II. Topics for Discussion at the Public
Workshop
We plan to include the following
topics at the public workshop.
• State of the art: Current state of
proteomic IVD landscape and FDA’s
perspectives;
• Community initiatives: Overview of
community (governmental and nongovernmental) initiatives to help
standardize proteomic technologies and
provide quality control to discovery;
• Success stories: Description of FDA
experience in the clearance of IVDs that
use proteomic technologies, with
lessons learned and challenges
discovered in bringing proteomic-based
assays to the clinic; and
• Case study open discussion: In an
open discussion, FDA will present a
hypothetical case study that includes
assay design and validation issues with
which FDA has experience.
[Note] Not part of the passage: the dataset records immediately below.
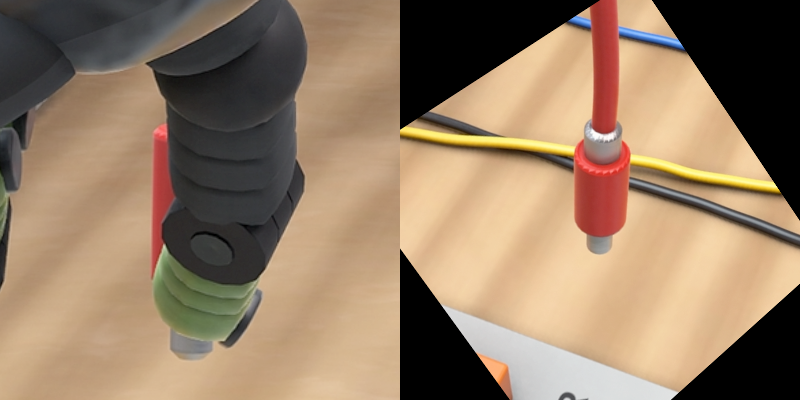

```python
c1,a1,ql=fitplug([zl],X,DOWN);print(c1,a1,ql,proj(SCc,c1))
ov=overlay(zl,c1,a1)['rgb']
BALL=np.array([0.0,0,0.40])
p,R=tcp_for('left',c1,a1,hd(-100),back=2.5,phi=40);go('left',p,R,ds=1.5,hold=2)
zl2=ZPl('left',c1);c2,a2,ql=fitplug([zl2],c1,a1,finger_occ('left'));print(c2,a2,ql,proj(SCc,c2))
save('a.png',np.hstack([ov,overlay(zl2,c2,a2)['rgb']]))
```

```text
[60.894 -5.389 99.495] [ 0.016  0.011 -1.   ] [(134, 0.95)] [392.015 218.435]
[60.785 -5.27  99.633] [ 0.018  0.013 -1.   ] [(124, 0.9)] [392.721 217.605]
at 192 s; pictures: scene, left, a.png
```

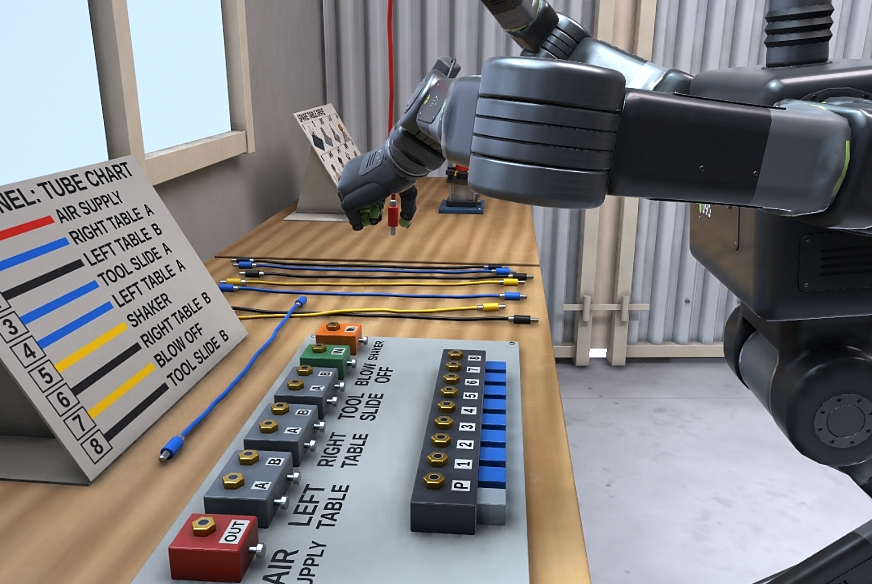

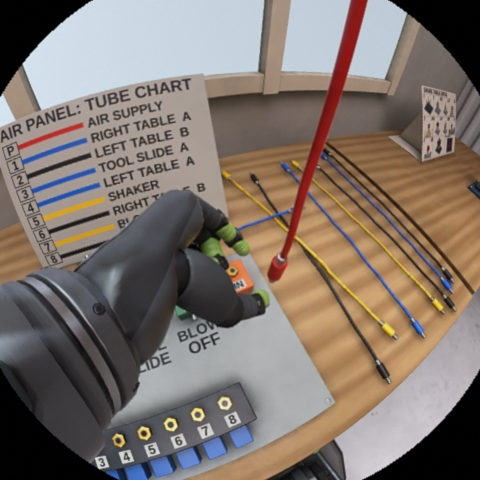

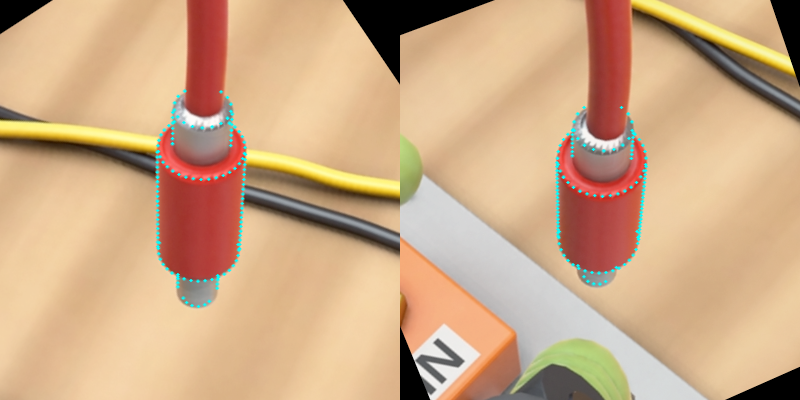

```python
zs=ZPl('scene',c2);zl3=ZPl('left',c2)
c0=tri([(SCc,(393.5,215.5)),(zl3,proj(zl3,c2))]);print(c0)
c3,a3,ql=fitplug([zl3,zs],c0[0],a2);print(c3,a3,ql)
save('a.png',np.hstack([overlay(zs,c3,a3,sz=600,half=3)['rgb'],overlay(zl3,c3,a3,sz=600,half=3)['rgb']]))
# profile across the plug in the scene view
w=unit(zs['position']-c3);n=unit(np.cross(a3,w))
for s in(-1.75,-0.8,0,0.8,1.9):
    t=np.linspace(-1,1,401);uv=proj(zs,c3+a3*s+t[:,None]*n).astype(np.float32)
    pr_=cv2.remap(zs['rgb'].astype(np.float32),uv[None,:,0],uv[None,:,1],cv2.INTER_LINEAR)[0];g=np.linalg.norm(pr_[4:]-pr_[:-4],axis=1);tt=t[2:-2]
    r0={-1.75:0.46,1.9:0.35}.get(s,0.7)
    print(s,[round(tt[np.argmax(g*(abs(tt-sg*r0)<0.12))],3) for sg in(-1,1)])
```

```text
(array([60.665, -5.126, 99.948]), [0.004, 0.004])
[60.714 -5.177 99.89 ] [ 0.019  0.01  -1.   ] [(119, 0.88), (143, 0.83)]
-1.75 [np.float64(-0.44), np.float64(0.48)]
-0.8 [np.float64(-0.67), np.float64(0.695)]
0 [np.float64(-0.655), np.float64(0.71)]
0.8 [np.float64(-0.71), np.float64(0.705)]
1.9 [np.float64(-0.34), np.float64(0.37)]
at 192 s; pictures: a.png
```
The goal is
to stimulate discussion with attendees
regarding what expectations from FDA
are reasonable, what validation by
manufacturers is possible and other
challenges inherent in bringing these
tests to the clinic and the Agency.
Possible points of discussion will be
solicited from the attendees, and may
include:
Æ How can or should the FDA use
community-developed reference
standards/assays to assess IVD validity?
Æ How can manufacturers assess
accuracy in a multiplex/multipeak assay
without a reference standard for the
analytes?
Æ Are there general rules for assay
validation that cannot or should not be
applied to different platforms?
Æ How can or should late-stage
validation considerations be
incorporated into early-stage assay
development?
Dated: May 7, 2014.
Leslie Kux,
Assistant Commissioner for Policy.
[FR Doc. 2014–10787 Filed 5–9–14; 8:45 am]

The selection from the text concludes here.